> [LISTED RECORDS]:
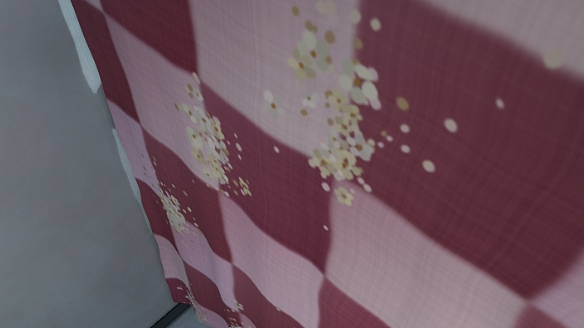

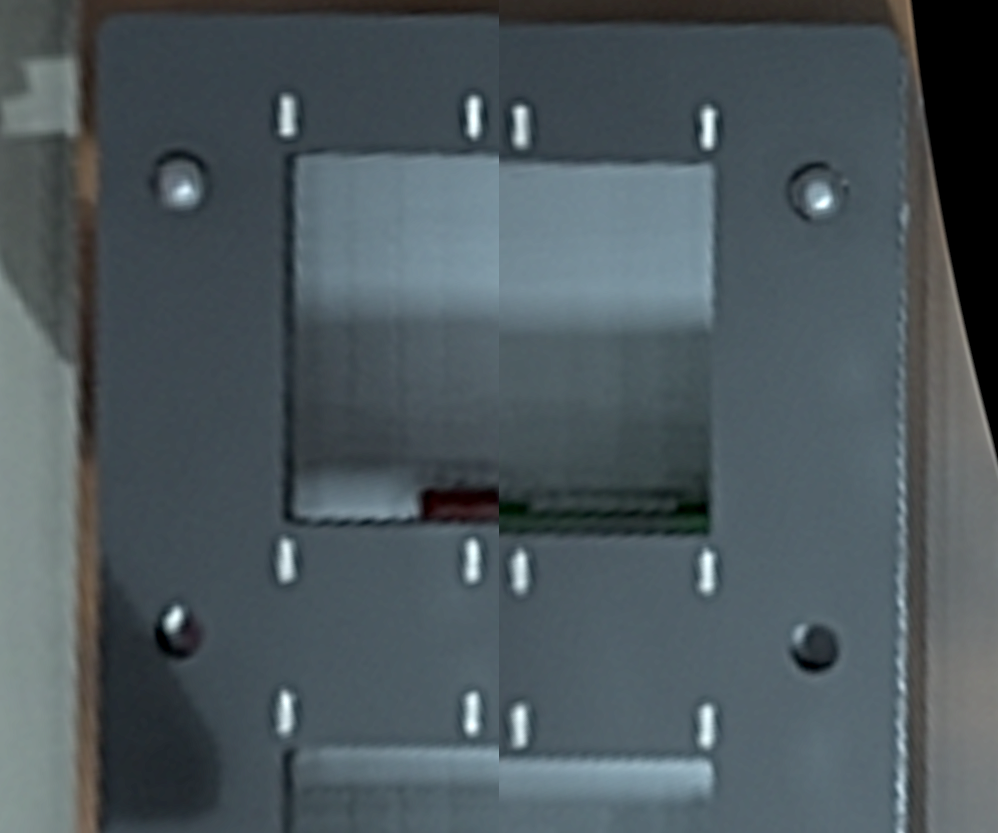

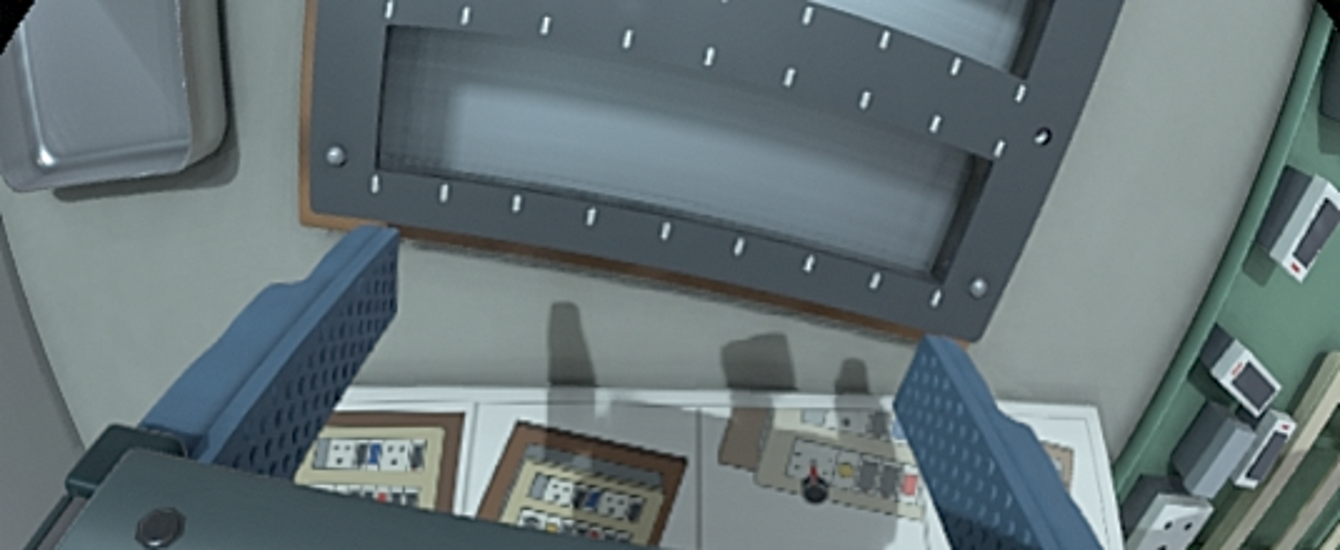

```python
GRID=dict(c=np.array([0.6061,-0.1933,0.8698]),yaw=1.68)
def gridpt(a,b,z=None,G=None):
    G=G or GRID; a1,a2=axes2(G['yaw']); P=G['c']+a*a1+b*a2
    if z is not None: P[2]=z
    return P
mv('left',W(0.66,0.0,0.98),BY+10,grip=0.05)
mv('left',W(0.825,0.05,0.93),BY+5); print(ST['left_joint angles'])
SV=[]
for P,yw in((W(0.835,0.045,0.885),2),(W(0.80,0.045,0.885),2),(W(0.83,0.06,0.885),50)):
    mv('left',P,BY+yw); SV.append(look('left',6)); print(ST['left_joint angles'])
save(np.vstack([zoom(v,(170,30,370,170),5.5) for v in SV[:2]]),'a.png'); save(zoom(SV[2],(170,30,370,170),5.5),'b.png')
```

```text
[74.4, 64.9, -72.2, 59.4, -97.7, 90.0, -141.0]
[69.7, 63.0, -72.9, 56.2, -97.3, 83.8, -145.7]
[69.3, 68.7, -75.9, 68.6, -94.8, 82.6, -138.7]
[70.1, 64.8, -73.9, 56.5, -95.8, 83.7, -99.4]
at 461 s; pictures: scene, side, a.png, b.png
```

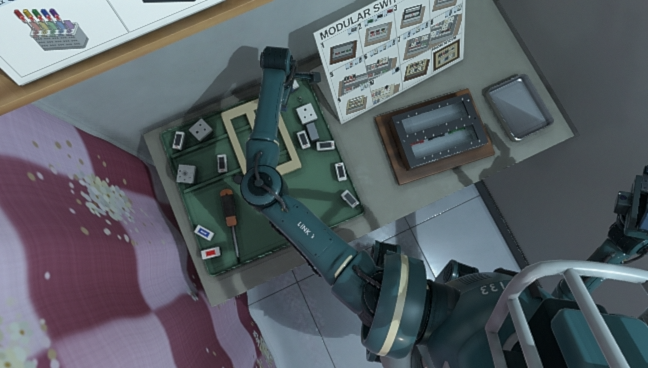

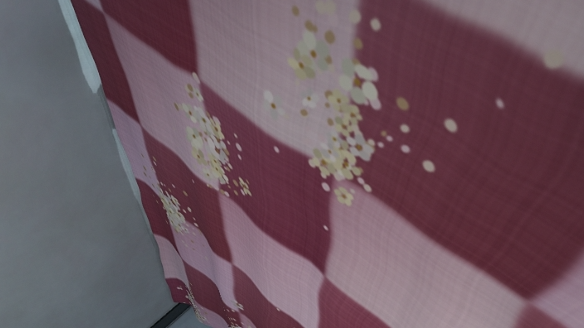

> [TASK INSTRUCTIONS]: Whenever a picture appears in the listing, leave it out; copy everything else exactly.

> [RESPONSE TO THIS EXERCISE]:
```python
GRID=dict(c=np.array([0.6061,-0.1933,0.8698]),yaw=1.68)
def gridpt(a,b,z=None,G=None):
    G=G or GRID; a1,a2=axes2(G['yaw']); P=G['c']+a*a1+b*a2
    if z is not None: P[2]=z
    return P
mv('left',W(0.66,0.0,0.98),BY+10,grip=0.05)
mv('left',W(0.825,0.05,0.93),BY+5); print(ST['left_joint angles'])
SV=[]
for P,yw in((W(0.835,0.045,0.885),2),(W(0.80,0.045,0.885),2),(W(0.83,0.06,0.885),50)):
    mv('left',P,BY+yw); SV.append(look('left',6)); print(ST['left_joint angles'])
save(np.vstack([zoom(v,(170,30,370,170),5.5) for v in SV[:2]]),'a.png'); save(zoom(SV[2],(170,30,370,170),5.5),'b.png')
```

```text
[74.4, 64.9, -72.2, 59.4, -97.7, 90.0, -141.0]
[69.7, 63.0, -72.9, 56.2, -97.3, 83.8, -145.7]
[69.3, 68.7, -75.9, 68.6, -94.8, 82.6, -138.7]
[70.1, 64.8, -73.9, 56.5, -95.8, 83.7, -99.4]
at 461 s; pictures: scene, side, a.png, b.png
```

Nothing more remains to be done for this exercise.